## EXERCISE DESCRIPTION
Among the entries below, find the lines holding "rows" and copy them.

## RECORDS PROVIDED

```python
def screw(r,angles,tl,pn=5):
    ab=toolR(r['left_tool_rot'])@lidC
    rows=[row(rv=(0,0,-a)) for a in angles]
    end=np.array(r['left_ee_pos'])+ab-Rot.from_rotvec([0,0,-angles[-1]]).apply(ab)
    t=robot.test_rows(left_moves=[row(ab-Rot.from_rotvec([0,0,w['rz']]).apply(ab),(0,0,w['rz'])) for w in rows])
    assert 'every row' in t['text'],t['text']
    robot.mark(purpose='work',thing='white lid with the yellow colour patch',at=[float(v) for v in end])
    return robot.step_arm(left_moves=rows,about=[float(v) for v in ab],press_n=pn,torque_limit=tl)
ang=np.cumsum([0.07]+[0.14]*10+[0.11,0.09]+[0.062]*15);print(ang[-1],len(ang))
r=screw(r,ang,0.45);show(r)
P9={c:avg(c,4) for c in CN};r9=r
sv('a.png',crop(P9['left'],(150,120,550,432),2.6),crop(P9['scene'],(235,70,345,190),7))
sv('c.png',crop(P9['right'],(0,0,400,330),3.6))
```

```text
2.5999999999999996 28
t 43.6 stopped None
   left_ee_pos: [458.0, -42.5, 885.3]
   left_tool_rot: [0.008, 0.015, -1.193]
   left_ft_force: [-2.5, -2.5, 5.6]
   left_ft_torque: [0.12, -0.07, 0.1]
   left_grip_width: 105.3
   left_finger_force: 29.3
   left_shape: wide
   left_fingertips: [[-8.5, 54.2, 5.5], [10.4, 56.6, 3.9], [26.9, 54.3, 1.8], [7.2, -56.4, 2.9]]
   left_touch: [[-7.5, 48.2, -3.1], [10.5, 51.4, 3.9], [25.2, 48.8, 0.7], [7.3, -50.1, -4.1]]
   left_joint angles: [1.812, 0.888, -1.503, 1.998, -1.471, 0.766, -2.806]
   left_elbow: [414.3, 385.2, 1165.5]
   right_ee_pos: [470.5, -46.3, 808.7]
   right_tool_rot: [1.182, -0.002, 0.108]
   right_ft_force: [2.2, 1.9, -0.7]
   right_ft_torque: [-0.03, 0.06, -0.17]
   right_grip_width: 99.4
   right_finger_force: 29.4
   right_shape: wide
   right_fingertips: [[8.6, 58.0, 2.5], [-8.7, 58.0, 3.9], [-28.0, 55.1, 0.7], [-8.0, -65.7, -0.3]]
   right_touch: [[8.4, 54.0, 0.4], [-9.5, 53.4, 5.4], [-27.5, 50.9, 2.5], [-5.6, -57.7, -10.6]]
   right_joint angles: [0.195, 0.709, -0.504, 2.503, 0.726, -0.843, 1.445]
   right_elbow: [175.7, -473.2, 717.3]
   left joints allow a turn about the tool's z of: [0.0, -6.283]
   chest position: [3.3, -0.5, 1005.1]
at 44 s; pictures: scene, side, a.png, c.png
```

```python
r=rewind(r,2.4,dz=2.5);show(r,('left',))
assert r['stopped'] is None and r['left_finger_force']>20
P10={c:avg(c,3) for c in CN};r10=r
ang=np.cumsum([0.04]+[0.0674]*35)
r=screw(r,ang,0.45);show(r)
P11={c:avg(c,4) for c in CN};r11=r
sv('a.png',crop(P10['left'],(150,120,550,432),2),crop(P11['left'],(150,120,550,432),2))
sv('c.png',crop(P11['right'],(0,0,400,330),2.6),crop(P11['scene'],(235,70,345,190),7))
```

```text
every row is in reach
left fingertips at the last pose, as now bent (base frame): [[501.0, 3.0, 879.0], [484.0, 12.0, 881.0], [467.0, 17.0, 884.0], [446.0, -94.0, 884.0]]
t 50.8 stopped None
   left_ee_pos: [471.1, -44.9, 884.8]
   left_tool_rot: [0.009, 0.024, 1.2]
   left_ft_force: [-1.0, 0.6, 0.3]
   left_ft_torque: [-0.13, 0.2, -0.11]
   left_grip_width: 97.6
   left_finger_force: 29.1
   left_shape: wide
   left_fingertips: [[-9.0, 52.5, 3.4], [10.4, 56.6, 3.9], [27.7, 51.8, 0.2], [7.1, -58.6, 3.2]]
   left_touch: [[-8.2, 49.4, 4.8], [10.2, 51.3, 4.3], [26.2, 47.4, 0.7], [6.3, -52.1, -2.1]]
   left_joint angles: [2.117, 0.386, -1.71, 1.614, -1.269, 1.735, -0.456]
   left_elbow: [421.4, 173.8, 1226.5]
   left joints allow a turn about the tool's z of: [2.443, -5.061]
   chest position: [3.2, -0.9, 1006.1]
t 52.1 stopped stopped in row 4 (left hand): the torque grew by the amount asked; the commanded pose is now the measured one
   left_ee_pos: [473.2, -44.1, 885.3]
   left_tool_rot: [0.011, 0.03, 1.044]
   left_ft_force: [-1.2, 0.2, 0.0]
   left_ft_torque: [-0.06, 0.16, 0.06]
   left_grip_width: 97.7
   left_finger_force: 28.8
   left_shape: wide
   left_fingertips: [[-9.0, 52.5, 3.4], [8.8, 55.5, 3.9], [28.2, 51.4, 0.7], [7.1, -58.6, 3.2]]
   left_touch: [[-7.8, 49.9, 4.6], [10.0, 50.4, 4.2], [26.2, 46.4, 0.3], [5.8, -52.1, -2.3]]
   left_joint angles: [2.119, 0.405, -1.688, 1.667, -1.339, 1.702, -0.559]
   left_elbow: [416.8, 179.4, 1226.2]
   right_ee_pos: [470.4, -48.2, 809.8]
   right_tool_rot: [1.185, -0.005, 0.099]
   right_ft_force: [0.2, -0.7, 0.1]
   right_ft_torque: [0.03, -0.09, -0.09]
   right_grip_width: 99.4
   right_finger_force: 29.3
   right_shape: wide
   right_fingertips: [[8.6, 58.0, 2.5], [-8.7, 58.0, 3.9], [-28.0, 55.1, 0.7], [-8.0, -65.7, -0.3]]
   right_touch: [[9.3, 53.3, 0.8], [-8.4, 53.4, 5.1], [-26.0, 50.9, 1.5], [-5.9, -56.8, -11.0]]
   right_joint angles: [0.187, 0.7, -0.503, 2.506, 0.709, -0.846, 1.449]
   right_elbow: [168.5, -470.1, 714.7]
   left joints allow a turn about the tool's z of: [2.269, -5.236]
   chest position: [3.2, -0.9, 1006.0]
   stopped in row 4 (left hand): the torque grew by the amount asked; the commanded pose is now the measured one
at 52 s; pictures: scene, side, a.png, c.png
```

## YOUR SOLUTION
    rows=[row(rv=(0,0,-a)) for a in angles]
    t=robot.test_rows(left_moves=[row(ab-Rot.from_rotvec([0,0,w['rz']]).apply(ab),(0,0,w['rz'])) for w in rows])
    return robot.step_arm(left_moves=rows,about=[float(v) for v in ab],press_n=pn,torque_limit=tl)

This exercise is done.